Thursday, July 21, 2011

God is Good, part 3, or On Peeling a Sunburn


I went to the beach on Saturday with my sister and a mutual friend of ours. I've been lifeguarding so much this summer that I have a fairly decent tan, though, as I've been telling people it's not my cute suit tan. Well, after this Saturday, I no longer have a guard suit tan. I have a cute suit sunburn that is turning into a tan.

Now why bring up a sunburn? Well, I started peeling yesterday. And because I started peeling, I started thinking about snakes and their shedding their skin. The way my brain works, I automatically started thinking about my favorite part in The Voyage of the Dawn Treader, the third book in the series, The Chronicles of Narnia, by CS Lewis. Many of you probably have already guessed which part that is. As it is, I'd like to put some of it here.

Eustace has been turned into a dragon, and when he appears at camp a boy again, he tells Edmund what happened. How a lion found him and let him up a mountain to a well where Eustace thought he could bathe and soothe the pain of the golden arm band that was hurting his dragon arm because it was made for a human. Eustace tells Edmund,

"The water [in the well] was as clear as anything and I thought if I could get in there and bathe it would ease the pain in my leg. But the lion told me I must undress first. Mind you, I don't know if he said any words out loud or not.

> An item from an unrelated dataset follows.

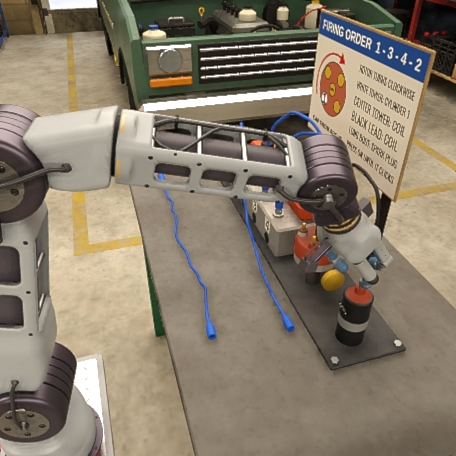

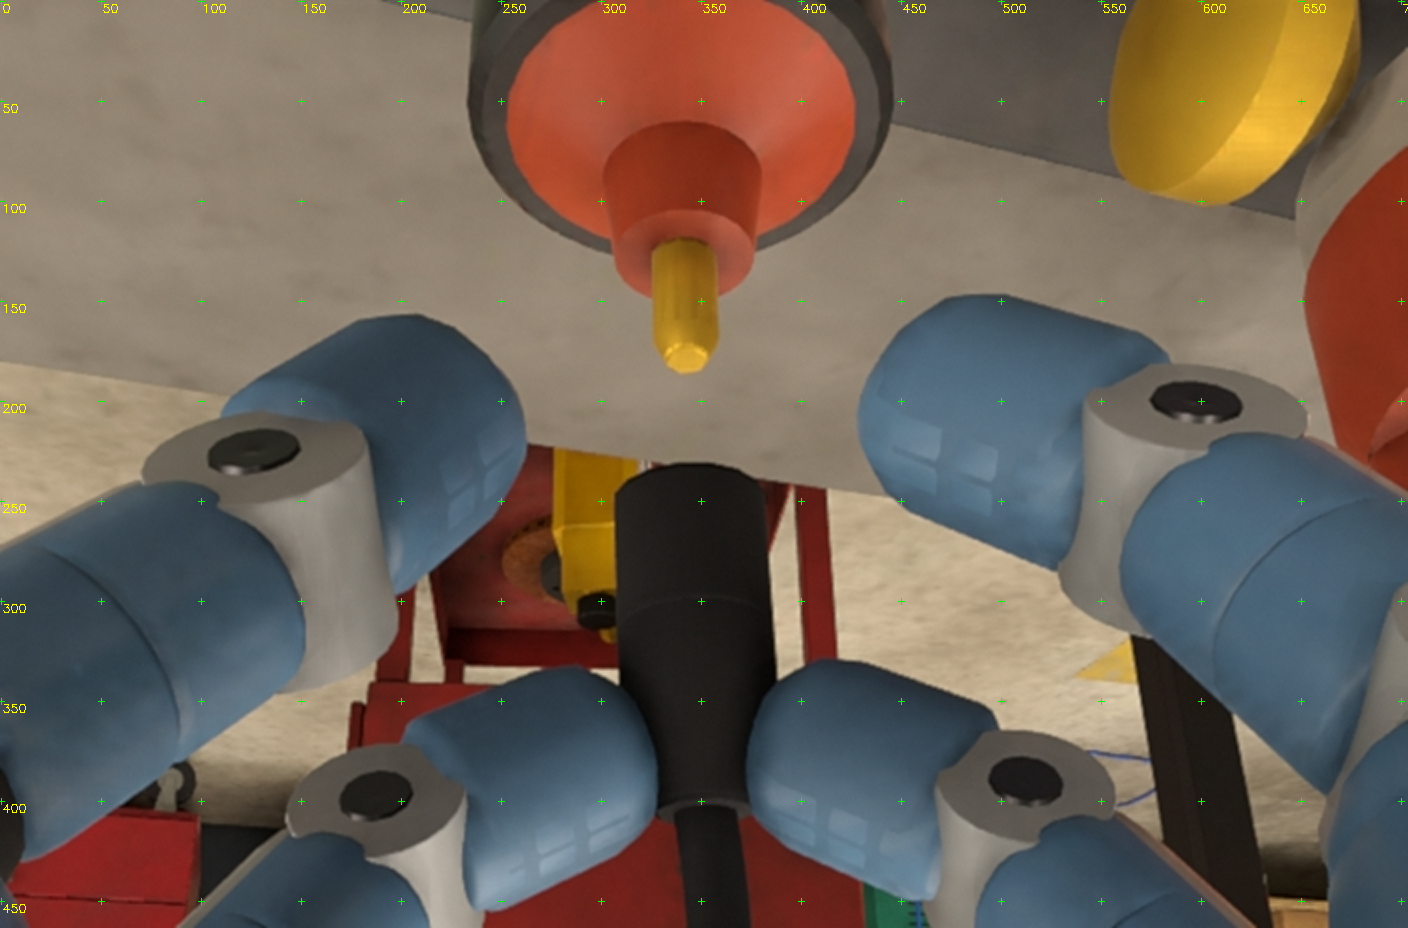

"I was just going to say that I couldn't undress because I hadn't any clothes on when I suddenly thought that dragons are snaky sort of things and snakes can cast their skins. Oh, of course, thought I, that's what the lion means. So I started scratching myself and my scales began coming off all over the place. And then I scratched a little deeper and, instead of just scales coming off here and there, my whole skin started peeling off beautifully, like it does after an illness, or as if I was a banana. In a minute or two I just stepped out of it. I could see it lying there beside me, looking rather nasty. It was a most lovely feeling. So I started to go down into the well for my bathe.

"But just as I was going to put my foot into the water I looked down and saw that it was all hard and rough and wrinkled and scaly just as it had been before. Oh, that's all right, said I, it only means I had another smaller suit on underneath the first one, and I'll have to get out of it too. So I scratched and tore again and this under skin peeled off beautifully and out I stepped and left it lying beside the other one and went down to the well for my bathe.

"Well, exactly the same thing happened again. And I thought to myself, o dear, how ever many skins have I got to take off? For I was longing to bathe my leg. So I scratched away for the third time and got off a third skin, just like the two others and stepped out of it. But as soon as I looked at myself in the water I knew it had been no good.

"Then the lion said -- but I don't know if it spoke -- You will have to let me undress you. I was afraid of his claws, I can tell you, but I was pretty nearly desperate now. So I just lay flat down on my back to let him do it.

"The very first tear he made was so deep that I thought it had gone right into my heart. And when he began pulling the skin off, it hurt worse than anything I've ever felt. The only thing that made me able to bear it was just the pleasure of feeling the stuff peel off. You know -- if you've ever picked the scab of a sore place. It hurts like billy-oh but it is such fun to see it coming away.

"Well, he peeled the beastly stuff right off -- just as I thought I'd done it myself the other three times, only they hadn't hurt -- and there it was lying on the grass: only ever so much thicker, and darker, and more knobbly looking than the others had been. And there I was smooth and soft as a peeled switch and smaller than I had been. Then he caught hold of me -- I didn't like that much for I was very tender underneath now that I'd no skin on -- and threw me into the water. It smarted like anything but only for a moment."

The thing I love about this, is that Eustace says that when he was peeling of his skin it didn't hurt him. He only felt proud of himself. But when Aslan (because we all know the lion was Aslan) went and undressed him it hurt like crazy, but Aslan only had to do it once. It probably would have taken Eustace just about forever to get to the point that Aslan did in one go.

The whole moral of all this peeling is that, no matter how much I try to change myself and recognize my sinfulness by myself, I won't be able to change. It takes Aslan sinking his claws into my selfishness and sin to make it go away, and it probably will hurt like the dickens, but it's the only way forward. In the end it's good. Aslan is not a tame lion, but he is Good.

For that, if only for that, I am glad I got burned and started peeling. God is good.

1 comment:

  1. I'm in love with this metaphor! So appropriate for summer, and of course sinfulness and redemption is always topical! Thank God for... well, GOD! love you.